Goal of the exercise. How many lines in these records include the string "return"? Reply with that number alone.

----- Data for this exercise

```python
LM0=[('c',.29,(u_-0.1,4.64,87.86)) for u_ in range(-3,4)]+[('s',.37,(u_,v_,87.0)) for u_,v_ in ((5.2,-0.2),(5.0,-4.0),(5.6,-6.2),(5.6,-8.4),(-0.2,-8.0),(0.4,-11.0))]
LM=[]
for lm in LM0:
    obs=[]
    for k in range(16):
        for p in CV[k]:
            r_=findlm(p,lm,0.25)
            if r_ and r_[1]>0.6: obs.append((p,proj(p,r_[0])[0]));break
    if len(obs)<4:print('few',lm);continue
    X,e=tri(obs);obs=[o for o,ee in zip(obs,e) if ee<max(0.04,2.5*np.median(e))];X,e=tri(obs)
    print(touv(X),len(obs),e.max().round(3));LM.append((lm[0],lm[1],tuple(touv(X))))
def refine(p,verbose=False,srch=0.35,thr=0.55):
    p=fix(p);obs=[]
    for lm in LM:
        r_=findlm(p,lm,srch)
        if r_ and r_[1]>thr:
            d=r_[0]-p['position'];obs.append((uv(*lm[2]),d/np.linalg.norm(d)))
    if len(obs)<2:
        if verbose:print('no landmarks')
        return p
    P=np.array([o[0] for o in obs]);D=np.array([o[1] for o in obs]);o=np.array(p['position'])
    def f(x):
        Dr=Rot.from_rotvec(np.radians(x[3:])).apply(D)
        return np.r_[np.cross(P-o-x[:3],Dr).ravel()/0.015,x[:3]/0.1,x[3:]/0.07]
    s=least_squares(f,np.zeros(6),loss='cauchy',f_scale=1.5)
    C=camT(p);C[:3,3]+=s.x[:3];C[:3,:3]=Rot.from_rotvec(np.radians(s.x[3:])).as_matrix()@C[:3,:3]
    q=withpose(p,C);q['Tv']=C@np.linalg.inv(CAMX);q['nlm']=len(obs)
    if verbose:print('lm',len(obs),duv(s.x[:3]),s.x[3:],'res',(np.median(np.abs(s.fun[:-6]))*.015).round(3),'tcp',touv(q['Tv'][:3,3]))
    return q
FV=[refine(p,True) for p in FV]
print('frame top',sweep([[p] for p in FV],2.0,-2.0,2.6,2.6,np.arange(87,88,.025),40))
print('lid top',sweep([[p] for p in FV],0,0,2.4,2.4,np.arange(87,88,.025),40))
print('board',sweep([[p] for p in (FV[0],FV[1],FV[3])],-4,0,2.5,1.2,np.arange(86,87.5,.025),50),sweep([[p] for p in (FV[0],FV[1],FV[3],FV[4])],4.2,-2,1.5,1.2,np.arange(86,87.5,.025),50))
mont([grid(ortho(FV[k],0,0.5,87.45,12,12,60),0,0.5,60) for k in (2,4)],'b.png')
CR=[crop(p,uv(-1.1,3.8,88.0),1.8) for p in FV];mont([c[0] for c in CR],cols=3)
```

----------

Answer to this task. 3